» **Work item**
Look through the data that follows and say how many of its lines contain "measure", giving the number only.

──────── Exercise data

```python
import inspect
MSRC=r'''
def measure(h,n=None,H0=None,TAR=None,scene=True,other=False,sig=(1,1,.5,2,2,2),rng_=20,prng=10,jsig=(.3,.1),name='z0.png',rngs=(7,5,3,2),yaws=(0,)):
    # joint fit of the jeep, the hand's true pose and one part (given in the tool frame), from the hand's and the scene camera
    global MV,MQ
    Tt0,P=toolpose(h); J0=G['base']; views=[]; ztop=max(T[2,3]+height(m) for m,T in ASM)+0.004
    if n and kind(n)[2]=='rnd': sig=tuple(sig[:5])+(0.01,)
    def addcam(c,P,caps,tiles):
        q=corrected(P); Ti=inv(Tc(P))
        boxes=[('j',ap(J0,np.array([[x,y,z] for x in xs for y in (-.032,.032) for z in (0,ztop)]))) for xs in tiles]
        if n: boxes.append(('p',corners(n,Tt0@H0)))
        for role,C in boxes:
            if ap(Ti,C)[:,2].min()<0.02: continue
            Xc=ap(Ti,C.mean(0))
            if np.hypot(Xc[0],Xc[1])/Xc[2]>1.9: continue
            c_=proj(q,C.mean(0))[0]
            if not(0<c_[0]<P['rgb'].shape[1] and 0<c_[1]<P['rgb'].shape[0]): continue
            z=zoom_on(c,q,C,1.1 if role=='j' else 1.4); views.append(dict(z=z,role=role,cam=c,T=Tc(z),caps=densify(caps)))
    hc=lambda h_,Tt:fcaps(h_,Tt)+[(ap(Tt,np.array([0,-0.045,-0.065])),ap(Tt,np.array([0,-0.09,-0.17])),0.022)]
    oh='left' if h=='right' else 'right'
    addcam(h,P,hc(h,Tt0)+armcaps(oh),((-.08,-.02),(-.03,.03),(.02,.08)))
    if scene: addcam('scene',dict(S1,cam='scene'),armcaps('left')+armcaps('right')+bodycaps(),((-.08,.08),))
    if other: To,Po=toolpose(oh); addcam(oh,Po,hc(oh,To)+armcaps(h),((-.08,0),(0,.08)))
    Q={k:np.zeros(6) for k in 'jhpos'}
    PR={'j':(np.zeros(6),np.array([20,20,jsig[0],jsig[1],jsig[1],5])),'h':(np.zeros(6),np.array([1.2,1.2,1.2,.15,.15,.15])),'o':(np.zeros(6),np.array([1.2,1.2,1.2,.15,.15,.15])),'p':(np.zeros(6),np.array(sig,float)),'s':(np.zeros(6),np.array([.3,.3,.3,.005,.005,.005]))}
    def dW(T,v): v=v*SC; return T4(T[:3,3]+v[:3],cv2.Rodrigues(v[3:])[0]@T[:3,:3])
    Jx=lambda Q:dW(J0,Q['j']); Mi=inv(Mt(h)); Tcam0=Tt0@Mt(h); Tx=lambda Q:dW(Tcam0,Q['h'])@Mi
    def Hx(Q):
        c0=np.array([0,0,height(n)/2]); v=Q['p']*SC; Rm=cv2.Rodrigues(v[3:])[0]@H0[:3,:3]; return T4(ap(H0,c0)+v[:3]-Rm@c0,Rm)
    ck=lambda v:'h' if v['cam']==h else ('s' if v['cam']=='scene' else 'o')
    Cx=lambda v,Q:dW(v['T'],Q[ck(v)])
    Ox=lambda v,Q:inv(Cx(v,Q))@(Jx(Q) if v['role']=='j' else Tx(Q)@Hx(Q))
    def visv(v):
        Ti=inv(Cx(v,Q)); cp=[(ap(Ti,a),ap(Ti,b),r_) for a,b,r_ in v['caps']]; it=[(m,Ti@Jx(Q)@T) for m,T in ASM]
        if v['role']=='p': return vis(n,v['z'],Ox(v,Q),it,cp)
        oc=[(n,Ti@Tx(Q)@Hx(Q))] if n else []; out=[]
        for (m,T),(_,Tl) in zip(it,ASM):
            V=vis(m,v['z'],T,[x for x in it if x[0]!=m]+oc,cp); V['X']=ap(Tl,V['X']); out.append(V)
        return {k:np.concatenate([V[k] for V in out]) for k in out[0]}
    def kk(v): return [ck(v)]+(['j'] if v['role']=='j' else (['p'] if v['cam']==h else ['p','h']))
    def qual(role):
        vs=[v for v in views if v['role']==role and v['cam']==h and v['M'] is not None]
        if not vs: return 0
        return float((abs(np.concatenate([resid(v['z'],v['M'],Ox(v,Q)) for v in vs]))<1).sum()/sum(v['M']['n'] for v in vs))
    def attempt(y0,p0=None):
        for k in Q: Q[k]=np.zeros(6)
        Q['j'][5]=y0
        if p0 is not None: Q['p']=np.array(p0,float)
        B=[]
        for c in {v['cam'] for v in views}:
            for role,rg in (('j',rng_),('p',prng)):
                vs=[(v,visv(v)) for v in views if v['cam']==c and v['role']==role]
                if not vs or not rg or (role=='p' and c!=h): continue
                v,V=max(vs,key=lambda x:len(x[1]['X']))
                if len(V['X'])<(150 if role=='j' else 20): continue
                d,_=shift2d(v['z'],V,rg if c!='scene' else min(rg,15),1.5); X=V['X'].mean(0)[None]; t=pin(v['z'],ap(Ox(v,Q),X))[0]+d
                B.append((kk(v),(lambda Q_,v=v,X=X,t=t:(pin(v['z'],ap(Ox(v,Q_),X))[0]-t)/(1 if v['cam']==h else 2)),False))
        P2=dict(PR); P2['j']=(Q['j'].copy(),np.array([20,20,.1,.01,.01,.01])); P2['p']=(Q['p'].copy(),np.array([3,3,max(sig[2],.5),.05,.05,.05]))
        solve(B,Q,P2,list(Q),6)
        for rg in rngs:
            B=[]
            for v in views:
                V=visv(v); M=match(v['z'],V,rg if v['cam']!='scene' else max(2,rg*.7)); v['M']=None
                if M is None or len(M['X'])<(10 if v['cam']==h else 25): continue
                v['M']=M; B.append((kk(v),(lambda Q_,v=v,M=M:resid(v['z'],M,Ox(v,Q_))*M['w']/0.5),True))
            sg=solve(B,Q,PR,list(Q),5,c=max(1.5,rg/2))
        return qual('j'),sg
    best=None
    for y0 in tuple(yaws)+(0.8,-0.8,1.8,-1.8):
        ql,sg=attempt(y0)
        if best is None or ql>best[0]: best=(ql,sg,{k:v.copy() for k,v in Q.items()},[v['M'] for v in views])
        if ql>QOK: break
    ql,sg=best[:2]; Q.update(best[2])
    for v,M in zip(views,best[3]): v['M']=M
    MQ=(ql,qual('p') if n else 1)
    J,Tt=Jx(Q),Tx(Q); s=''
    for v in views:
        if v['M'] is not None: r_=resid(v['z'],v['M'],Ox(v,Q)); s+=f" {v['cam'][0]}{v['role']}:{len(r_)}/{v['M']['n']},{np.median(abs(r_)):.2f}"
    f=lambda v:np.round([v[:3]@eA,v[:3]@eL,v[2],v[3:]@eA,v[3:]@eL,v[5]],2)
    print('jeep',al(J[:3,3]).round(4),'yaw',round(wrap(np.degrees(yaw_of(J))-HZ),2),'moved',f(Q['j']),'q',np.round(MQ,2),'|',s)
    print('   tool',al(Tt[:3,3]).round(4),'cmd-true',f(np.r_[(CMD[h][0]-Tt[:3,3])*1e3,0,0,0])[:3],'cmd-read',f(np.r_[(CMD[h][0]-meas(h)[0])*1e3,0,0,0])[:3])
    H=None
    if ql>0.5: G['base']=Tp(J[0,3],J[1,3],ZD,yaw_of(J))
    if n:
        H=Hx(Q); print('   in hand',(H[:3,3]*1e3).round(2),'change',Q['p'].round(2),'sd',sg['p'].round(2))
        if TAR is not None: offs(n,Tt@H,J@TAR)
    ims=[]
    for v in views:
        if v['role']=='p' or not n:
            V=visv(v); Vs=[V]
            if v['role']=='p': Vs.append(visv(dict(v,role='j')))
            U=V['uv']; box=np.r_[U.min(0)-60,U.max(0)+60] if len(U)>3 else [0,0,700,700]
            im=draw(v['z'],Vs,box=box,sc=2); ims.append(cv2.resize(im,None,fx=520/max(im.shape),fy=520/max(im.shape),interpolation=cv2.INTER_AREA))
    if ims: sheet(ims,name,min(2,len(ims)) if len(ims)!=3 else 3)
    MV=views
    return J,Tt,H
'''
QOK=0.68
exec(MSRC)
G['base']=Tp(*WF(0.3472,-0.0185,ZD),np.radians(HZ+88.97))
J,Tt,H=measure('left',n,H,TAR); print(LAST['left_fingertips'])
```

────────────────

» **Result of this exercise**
2